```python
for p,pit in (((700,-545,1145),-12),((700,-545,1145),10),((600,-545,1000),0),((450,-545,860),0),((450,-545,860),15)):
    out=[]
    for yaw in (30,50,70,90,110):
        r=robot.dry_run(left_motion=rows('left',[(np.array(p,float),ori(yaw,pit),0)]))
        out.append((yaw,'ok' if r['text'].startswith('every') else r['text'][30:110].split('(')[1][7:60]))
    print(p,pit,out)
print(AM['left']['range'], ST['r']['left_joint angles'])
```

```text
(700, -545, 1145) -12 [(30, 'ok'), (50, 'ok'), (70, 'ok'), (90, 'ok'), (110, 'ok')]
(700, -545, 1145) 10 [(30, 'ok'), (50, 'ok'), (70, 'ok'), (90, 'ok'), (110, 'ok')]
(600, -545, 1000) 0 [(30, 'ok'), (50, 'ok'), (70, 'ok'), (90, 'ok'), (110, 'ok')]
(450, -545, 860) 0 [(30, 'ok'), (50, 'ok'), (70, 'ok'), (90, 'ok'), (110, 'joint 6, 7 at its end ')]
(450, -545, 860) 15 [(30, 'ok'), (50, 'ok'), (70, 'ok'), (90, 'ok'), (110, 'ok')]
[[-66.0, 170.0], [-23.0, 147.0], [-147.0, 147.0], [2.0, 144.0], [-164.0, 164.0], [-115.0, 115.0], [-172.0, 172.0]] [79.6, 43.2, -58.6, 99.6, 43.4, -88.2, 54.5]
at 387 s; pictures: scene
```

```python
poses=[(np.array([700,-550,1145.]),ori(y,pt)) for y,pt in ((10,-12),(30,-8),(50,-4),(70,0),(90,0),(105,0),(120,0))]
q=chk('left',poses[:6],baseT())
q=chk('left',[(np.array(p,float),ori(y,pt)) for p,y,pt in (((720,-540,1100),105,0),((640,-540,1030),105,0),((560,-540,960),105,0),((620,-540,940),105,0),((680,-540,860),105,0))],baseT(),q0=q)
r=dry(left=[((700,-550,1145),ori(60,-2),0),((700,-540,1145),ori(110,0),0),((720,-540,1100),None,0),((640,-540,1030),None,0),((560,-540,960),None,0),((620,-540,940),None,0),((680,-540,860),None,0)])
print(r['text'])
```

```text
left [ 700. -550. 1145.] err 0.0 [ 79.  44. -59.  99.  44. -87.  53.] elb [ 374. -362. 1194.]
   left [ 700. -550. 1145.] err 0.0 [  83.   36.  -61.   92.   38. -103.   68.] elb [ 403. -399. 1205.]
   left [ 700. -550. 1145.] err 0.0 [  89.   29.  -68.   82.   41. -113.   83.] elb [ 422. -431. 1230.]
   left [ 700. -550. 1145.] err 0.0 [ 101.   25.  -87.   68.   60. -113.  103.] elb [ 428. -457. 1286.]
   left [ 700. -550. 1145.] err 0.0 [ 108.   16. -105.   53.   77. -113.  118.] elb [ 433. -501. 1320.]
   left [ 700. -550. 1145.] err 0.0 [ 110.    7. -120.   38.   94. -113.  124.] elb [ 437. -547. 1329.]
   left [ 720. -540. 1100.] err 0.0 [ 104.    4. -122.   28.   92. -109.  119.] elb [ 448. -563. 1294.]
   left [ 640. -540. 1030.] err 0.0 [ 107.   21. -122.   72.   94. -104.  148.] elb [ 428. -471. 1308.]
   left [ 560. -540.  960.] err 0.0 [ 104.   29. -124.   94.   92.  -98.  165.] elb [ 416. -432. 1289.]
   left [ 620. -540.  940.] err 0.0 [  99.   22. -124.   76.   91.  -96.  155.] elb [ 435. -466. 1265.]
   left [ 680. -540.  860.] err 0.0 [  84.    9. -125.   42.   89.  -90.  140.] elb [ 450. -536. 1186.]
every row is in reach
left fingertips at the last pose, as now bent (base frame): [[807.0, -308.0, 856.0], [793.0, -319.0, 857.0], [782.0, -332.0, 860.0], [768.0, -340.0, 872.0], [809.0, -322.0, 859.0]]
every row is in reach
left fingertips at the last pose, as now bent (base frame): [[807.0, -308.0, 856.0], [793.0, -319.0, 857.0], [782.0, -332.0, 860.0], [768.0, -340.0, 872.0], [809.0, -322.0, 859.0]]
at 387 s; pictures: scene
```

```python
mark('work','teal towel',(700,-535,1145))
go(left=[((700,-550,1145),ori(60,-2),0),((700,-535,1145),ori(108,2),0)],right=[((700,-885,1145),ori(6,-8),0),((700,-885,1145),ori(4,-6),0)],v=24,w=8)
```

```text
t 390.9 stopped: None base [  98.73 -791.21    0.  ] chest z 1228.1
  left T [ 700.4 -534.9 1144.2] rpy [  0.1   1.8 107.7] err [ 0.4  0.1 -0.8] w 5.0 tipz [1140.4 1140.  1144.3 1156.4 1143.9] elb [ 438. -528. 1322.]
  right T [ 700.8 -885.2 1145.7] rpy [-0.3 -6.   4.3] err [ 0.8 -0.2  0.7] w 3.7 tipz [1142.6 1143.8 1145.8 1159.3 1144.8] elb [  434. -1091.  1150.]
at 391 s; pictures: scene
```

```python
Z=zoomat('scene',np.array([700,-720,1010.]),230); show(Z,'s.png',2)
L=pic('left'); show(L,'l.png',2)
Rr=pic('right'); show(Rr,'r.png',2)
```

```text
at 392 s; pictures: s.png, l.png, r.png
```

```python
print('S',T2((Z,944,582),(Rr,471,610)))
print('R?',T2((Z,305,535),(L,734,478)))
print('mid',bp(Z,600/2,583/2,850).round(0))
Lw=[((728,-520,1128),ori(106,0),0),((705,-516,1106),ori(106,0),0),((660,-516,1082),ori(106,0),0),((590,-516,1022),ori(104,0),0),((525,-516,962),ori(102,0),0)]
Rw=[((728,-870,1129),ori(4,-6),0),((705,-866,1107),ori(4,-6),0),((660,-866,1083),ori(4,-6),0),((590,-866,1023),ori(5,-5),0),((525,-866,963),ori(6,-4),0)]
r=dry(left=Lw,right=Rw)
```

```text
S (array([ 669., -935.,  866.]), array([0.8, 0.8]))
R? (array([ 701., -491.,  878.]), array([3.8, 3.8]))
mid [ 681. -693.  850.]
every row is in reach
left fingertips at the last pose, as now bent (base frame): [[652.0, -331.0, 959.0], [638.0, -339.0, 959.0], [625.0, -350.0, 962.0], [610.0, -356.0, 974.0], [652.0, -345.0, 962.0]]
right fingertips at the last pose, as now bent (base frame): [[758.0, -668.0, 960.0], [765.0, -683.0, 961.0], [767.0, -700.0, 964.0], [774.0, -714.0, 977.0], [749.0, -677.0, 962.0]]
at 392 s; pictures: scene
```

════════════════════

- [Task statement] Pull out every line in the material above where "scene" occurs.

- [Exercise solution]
at 387 s; pictures: scene
at 387 s; pictures: scene
at 391 s; pictures: scene
Z=zoomat('scene',np.array([700,-720,1010.]),230); show(Z,'s.png',2)
at 392 s; pictures: scene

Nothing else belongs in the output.